Es más bien la India de Narendra Modi la que se está posicionando, con una firmeza cada vez más evidente y preocupante, como la única alternativa imperialista a Washington, sin desdeñar, en razón de su primacía poblacional y su tercer puesto como economía mundial, aspirar a guiar el globo terráqueo, interpretando el hinduismo como motor de una innovación destinada a transformarse en dominio mundial, además en estrechísima alianza con el sionismo y sus representantes cada vez más peligrosos.

Mientras Occidente alimenta falsas narrativas que describen el universo chino-ruso como un espacio de “autocracias”, cuando no tildando directamente a estas naciones de “dictaduras”, resulta evidente que en ambos Estados quienes son llamados a gobernar poseen competencias desarrolladas y profundas, mientras que en las democracias formales occidentales ocurre todo lo contrario; de igual forma, los valores de la justicia social y la solidaridad siguen siendo determinantes, al igual que un horizonte profundamente ético y moral.

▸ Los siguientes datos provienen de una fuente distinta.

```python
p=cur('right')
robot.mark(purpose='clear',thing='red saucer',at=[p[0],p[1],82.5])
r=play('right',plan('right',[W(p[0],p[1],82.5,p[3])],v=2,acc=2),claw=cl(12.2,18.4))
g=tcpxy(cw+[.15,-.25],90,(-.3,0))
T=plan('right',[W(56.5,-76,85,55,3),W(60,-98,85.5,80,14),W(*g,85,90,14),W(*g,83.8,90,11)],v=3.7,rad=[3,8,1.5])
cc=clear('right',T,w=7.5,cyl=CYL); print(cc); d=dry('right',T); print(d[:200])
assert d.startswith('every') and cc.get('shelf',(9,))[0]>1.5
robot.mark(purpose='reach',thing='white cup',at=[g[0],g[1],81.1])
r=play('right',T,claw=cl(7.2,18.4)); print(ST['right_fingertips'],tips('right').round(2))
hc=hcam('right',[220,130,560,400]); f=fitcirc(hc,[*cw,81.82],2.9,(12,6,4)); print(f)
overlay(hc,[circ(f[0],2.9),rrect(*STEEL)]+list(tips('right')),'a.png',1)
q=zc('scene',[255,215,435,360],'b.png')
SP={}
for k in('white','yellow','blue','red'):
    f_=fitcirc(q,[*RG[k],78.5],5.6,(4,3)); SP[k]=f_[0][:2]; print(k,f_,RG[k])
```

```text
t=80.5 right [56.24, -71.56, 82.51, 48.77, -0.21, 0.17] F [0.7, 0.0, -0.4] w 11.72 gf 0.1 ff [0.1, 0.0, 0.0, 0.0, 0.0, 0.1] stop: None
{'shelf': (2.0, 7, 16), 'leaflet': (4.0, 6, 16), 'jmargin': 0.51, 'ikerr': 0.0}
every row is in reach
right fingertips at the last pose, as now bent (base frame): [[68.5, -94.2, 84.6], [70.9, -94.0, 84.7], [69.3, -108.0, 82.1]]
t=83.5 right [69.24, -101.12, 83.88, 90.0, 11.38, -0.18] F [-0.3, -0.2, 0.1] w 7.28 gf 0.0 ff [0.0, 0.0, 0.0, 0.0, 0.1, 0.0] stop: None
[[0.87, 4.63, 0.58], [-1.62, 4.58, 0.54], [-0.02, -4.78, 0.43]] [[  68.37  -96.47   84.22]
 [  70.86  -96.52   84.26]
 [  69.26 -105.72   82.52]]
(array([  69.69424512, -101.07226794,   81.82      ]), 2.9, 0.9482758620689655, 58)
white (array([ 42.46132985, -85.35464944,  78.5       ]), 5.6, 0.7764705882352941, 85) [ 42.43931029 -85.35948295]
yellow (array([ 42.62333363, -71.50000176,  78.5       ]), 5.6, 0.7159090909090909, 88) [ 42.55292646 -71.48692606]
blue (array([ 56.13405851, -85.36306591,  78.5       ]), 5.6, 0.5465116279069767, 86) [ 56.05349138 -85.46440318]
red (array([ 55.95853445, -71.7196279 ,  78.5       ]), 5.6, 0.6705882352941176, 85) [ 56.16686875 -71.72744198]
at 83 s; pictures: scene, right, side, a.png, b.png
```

En sustancia, más allá de una mejora individual y autocentrada, la propuesta multipolar ofrece una vía de escape definitiva del colonialismo y del neocolonialismo, es decir, un camino hacia una independencia y soberanía nacional plenas y completas, que, mediante el control de las riquezas nacionales, beneficiará en última instancia al bienestar general de toda la colectividad.

Las mujeres y hombres de África, Asia y América Latina son plenamente conscientes de que el nuevo orden multipolar aspira a llevar la paz y la cooperación a todos los que están bajo el cielo; los chinos llaman a esto “Tianxia”, porque siempre será preferible la búsqueda de la armonía al arbitrio del imperialismo, máxime cuando Occidente ha perdido el sentido del futuro, mientras que para el campo multipolar este resulta claro y fundado en la cooperación y el espíritu comunitario.